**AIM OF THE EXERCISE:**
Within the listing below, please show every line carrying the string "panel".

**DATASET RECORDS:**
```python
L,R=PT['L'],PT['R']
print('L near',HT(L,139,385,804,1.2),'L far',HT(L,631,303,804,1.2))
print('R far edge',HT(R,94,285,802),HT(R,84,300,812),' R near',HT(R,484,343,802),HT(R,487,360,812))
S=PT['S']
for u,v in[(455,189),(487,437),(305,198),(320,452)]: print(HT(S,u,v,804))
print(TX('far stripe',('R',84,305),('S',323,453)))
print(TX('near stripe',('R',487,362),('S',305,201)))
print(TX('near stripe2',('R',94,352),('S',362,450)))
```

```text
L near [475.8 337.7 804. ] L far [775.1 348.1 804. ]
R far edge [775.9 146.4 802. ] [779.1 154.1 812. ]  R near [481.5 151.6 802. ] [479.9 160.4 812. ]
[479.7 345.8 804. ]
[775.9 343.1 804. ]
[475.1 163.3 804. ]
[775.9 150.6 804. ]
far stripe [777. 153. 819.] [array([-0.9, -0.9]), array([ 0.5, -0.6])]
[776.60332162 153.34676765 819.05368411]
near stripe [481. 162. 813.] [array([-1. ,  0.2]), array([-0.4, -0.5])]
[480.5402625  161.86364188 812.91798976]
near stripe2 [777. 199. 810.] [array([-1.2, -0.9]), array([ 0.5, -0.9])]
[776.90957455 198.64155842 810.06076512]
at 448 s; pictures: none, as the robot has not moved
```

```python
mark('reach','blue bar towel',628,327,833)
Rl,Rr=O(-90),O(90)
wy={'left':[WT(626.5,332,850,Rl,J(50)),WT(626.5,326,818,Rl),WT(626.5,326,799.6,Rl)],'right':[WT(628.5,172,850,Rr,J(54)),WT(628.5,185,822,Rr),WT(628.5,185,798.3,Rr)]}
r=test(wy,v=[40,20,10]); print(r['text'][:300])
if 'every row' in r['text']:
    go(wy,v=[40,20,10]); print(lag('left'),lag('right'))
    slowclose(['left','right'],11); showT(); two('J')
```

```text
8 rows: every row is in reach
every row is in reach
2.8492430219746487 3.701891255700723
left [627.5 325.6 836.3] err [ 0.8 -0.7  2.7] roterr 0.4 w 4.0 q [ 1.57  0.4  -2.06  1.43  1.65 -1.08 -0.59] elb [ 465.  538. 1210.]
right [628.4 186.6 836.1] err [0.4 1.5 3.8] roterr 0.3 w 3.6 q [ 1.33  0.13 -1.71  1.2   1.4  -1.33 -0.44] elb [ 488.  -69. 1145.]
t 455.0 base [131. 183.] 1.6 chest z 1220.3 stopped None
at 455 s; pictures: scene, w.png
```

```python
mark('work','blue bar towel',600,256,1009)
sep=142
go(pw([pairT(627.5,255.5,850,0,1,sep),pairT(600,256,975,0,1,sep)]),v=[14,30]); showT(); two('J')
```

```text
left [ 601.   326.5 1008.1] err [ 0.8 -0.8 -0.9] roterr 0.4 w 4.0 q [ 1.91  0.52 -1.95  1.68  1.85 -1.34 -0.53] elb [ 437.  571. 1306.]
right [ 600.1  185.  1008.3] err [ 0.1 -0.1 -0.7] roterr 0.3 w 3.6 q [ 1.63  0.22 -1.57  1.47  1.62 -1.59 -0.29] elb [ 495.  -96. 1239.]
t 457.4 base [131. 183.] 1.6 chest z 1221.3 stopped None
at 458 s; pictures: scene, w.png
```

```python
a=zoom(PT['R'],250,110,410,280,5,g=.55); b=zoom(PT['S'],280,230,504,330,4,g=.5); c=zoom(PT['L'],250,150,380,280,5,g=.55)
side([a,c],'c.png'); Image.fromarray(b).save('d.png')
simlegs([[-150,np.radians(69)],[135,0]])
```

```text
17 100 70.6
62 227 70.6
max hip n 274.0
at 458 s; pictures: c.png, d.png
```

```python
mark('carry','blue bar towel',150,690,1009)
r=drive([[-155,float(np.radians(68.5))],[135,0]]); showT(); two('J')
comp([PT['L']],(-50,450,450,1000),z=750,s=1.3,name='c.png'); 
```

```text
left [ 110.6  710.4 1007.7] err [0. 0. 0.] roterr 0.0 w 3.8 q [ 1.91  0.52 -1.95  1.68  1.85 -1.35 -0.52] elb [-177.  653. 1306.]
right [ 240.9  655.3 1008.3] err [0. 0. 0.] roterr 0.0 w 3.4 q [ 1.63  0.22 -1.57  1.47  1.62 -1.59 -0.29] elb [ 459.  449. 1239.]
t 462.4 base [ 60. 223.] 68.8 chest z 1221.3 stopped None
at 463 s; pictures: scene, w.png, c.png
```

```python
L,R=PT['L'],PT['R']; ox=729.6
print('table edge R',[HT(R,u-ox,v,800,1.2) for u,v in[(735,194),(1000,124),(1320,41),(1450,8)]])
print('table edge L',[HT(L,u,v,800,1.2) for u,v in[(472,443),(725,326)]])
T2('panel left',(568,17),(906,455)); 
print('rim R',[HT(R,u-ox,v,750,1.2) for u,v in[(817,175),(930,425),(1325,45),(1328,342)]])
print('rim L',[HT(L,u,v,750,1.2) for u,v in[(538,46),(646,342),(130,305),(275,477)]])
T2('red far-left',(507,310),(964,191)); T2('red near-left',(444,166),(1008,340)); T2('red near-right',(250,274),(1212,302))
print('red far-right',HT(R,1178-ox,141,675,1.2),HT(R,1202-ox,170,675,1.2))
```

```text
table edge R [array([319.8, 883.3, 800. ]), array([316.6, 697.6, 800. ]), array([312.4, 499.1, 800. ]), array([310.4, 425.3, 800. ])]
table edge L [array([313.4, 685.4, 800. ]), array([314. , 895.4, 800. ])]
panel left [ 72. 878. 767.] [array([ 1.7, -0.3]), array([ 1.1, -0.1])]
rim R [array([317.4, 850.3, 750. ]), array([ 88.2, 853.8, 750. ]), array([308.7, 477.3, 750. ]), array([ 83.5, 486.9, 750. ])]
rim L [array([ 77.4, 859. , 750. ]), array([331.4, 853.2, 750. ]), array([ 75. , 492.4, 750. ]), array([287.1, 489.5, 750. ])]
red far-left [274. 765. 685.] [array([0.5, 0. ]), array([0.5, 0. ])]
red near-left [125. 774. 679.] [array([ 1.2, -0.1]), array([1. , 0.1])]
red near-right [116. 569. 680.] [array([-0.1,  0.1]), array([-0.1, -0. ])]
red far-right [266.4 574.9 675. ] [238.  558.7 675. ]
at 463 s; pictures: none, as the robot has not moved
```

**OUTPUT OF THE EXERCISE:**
T2('panel left',(568,17),(906,455)); 
panel left [ 72. 878. 767.] [array([ 1.7, -0.3]), array([ 1.1, -0.1])]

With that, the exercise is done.